= Hope Jensen Leichter =

American educationalist

Hope Jensen Leichter is an American educationalist. She serves as the Elbenwood Professor of Education at Teachers College, Columbia University.

She earned a bachelor's of arts degree from Oberlin College and completed her doctorate at Harvard University. Leichter has been a member of the National Academy of Education since 1979, and was awarded a Guggenheim Fellowship in 1981. She began her career working with the Russell Sage Foundation.

== Episodes ==
When Ruth Westheimer got accepted at Teachers College, Columbia University, she told Hope Leichter, her academic advisor, in the hallway of the college, "I do have to tell you something that you have to know. I just flunked an exam at the New School". And Hope Leichter famously said "So what?" Westheimer later got a doctorate degree under Hope Leichter and became Dr. Ruth.

== Notable Students ==

- Ruth Westheimer

== Related People ==

- Margaret Mead, research partner
- Jerome Bruner
- Lawrence Arthur Cremin

== Selected publications ==

- "Stories are Learning" (The Museum as a Place of Learning, Cornell University).
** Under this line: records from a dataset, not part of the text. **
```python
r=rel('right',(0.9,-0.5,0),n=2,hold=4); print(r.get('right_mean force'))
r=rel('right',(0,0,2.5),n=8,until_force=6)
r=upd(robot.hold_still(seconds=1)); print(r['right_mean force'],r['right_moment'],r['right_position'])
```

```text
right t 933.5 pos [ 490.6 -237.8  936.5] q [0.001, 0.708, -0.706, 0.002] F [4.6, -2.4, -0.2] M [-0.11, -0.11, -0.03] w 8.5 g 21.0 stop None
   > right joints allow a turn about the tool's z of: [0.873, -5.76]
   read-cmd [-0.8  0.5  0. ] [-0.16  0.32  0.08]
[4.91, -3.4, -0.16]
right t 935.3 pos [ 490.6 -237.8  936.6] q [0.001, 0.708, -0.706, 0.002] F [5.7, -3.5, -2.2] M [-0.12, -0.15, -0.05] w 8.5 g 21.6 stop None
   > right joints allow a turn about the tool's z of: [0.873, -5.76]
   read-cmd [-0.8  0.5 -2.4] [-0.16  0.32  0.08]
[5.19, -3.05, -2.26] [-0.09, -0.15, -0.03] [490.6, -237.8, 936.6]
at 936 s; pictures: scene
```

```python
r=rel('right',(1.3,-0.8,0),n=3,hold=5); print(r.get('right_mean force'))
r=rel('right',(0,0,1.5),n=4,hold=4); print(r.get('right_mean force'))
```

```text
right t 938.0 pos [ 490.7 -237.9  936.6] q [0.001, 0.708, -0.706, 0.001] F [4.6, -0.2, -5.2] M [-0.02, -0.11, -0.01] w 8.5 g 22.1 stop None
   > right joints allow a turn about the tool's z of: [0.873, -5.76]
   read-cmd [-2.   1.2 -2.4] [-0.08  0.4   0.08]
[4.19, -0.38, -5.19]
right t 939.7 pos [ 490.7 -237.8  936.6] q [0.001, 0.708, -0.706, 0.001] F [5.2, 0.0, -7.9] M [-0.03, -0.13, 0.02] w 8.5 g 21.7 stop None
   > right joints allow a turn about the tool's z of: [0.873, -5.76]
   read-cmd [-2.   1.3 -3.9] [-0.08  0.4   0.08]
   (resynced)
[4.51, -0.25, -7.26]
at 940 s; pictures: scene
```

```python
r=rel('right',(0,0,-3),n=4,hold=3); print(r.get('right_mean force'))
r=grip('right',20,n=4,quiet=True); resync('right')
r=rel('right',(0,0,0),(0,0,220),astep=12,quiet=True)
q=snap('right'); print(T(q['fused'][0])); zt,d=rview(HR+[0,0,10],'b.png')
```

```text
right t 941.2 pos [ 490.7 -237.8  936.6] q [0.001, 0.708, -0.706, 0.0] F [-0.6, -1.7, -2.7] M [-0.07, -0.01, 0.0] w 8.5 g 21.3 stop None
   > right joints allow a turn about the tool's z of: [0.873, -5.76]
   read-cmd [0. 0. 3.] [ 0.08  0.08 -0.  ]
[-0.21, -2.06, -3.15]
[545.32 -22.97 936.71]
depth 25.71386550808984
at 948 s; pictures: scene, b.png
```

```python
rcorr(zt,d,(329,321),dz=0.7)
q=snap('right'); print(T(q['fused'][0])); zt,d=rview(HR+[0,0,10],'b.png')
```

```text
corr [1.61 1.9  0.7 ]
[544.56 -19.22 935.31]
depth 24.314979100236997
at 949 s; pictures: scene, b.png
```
Kinship and Casework: Family Networks and Social Intervention (Russell Sage Foundation).
- Families and Communities as Educators (Teachers College Press).
- "The school and parents" (The Teachers Handbook).
- "The concept of educative style" (Teachers College Record).
- "Family contexts of television" (Educational Communication and Technology).
- "Families and museum" (Marriage and Family Review).